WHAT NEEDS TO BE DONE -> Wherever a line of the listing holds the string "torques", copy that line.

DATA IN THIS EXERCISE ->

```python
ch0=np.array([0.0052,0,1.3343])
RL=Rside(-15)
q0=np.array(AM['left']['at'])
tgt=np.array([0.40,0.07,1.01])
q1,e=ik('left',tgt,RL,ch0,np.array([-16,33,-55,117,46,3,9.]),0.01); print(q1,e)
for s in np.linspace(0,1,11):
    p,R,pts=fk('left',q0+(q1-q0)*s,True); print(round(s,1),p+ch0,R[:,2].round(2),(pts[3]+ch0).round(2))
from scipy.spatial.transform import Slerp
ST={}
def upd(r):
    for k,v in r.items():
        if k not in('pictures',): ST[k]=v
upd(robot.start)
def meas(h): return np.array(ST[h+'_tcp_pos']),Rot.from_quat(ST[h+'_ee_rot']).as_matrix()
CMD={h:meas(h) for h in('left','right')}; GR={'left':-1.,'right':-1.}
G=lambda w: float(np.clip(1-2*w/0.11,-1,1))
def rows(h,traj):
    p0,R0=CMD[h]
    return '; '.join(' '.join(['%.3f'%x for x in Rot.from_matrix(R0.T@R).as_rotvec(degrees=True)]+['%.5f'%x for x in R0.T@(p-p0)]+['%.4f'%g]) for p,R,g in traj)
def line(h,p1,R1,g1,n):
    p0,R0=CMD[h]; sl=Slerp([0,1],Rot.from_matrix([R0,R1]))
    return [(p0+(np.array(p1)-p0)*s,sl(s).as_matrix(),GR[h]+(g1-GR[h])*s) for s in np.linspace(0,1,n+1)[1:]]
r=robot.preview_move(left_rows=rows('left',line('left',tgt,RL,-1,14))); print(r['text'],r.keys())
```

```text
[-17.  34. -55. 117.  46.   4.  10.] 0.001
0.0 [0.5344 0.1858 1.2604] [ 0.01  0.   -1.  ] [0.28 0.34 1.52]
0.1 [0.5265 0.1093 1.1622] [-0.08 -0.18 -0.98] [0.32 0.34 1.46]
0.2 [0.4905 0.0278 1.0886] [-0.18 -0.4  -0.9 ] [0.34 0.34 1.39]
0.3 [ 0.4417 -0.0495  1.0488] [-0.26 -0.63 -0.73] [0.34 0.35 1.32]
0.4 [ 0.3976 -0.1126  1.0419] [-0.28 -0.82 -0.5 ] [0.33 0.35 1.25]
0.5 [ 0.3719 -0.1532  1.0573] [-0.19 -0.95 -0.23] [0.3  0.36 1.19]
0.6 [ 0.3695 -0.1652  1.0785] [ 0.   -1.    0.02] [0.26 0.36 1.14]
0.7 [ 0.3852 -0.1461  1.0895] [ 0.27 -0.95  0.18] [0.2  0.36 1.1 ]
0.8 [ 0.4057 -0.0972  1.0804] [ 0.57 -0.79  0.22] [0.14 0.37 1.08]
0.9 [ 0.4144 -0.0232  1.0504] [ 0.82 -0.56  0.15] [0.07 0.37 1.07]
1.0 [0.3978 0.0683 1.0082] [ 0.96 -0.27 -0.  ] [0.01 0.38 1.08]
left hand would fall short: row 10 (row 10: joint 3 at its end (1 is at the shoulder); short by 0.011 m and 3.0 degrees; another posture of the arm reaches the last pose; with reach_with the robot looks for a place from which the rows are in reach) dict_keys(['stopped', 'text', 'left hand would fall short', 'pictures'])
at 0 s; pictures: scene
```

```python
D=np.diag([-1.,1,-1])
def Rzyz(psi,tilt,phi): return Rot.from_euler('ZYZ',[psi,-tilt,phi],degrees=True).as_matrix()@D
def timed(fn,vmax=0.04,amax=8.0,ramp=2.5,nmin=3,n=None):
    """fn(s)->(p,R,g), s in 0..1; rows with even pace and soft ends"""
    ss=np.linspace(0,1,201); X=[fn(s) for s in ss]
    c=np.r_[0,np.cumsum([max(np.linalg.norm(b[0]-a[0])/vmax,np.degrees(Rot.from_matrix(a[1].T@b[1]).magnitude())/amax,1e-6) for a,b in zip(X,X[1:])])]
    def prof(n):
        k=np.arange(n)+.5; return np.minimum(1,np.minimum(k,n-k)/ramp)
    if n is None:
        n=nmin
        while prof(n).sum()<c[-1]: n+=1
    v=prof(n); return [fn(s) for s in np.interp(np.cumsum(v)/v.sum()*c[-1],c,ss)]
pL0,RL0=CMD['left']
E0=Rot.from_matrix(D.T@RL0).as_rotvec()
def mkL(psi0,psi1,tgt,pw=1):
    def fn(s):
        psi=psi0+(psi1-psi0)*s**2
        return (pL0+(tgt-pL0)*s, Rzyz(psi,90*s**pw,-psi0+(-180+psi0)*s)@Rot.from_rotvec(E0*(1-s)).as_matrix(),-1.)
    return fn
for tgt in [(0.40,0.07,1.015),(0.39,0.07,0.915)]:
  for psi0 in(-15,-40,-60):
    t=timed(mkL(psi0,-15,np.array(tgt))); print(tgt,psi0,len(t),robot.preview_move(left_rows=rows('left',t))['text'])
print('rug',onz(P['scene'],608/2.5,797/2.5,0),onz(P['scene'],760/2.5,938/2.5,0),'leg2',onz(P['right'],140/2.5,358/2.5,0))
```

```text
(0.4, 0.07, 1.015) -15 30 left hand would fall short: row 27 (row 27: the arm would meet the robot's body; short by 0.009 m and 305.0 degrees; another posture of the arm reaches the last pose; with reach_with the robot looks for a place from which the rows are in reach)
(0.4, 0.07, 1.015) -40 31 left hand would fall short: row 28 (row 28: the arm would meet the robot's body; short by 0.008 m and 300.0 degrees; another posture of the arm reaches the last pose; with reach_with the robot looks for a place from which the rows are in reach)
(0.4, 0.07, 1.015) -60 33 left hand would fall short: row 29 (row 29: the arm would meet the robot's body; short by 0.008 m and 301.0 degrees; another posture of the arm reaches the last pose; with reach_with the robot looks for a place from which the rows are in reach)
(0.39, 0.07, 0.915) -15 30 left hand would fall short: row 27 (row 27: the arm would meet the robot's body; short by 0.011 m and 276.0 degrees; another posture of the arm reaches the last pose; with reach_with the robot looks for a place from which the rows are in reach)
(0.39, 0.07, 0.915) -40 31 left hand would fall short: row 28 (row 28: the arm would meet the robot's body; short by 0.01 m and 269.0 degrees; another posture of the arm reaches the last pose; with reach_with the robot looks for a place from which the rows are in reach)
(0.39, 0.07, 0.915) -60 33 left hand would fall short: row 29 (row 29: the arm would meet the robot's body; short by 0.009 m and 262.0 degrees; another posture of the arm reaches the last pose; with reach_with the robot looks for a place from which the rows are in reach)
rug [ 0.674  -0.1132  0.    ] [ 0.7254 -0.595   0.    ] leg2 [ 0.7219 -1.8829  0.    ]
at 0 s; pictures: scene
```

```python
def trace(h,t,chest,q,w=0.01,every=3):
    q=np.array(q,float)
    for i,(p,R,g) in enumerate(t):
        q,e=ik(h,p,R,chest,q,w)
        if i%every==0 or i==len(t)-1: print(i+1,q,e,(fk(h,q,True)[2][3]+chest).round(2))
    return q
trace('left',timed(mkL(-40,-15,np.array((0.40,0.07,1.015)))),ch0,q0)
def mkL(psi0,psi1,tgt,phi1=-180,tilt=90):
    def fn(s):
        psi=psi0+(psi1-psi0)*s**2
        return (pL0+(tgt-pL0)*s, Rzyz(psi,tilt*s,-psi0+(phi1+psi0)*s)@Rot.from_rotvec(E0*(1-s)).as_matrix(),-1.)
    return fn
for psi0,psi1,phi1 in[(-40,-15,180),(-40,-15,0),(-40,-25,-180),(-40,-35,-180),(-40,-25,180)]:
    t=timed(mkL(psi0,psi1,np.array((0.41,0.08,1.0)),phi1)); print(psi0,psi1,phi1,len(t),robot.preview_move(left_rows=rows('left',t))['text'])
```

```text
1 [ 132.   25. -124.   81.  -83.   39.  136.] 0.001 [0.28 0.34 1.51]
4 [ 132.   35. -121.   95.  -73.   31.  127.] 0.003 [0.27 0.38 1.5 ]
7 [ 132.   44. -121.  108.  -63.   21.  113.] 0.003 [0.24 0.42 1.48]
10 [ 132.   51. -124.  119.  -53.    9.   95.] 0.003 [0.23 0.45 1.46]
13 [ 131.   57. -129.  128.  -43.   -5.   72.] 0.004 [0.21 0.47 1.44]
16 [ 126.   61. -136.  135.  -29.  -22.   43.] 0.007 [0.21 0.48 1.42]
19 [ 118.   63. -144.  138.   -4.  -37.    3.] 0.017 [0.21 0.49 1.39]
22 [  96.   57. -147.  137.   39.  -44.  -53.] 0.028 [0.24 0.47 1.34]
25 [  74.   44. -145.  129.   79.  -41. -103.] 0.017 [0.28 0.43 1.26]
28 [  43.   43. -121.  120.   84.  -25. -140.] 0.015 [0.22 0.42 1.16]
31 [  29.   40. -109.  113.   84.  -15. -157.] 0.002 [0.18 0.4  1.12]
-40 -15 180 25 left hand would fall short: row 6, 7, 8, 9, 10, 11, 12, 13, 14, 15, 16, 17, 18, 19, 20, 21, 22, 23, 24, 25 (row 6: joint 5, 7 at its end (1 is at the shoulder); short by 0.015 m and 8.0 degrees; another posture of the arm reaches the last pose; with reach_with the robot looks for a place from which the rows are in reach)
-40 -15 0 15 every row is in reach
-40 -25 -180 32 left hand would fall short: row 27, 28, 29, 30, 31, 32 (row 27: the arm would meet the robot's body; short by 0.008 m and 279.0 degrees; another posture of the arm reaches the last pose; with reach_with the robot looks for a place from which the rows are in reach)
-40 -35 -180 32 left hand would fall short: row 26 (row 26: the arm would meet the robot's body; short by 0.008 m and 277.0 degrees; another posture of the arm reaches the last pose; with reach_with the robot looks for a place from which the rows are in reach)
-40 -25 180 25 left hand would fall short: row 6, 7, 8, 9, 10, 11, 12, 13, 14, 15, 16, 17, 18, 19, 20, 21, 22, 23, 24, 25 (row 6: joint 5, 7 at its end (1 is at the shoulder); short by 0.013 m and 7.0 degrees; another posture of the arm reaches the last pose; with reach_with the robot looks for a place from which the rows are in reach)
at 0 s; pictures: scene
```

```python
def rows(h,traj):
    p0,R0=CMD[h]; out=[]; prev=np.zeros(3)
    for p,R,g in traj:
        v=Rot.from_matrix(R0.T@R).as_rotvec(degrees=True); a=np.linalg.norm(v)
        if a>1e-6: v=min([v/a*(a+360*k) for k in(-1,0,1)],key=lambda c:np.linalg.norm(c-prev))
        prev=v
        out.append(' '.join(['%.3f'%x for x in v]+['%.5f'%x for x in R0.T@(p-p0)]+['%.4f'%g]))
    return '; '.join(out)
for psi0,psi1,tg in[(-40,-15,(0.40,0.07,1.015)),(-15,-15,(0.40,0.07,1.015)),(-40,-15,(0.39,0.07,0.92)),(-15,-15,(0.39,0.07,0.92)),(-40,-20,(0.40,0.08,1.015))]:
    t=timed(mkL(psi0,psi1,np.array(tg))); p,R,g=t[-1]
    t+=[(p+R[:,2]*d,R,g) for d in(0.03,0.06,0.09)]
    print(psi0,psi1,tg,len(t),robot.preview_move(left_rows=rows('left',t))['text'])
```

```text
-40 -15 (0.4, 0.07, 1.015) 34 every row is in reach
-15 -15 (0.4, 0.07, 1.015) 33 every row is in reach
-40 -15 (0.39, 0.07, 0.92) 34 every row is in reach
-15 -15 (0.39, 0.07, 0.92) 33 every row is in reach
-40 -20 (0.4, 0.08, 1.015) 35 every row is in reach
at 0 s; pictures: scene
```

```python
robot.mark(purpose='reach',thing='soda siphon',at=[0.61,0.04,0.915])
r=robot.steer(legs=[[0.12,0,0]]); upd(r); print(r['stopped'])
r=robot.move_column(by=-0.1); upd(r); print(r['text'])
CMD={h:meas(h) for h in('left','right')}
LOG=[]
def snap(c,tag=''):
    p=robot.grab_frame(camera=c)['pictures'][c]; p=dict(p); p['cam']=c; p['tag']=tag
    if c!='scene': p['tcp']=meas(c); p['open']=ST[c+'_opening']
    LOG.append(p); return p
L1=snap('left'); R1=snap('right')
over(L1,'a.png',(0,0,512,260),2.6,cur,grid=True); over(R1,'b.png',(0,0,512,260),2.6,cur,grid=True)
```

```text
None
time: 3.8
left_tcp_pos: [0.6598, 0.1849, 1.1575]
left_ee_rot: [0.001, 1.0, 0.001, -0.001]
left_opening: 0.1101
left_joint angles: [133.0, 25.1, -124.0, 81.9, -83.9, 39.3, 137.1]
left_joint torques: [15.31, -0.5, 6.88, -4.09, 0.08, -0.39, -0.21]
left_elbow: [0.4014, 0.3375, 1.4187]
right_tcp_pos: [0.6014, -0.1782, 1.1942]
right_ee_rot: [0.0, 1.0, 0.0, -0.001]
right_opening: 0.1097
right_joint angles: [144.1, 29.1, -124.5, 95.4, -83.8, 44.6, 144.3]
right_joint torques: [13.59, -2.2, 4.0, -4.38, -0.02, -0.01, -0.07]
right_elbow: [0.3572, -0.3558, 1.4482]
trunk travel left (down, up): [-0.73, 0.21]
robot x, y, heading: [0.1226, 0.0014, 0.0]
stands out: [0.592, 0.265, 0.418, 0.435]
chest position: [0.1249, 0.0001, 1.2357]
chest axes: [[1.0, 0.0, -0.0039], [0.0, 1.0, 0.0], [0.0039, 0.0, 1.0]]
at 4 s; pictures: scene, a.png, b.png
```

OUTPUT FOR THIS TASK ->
left_joint torques: [15.31, -0.5, 6.88, -4.09, 0.08, -0.39, -0.21]
right_joint torques: [13.59, -2.2, 4.0, -4.38, -0.02, -0.01, -0.07]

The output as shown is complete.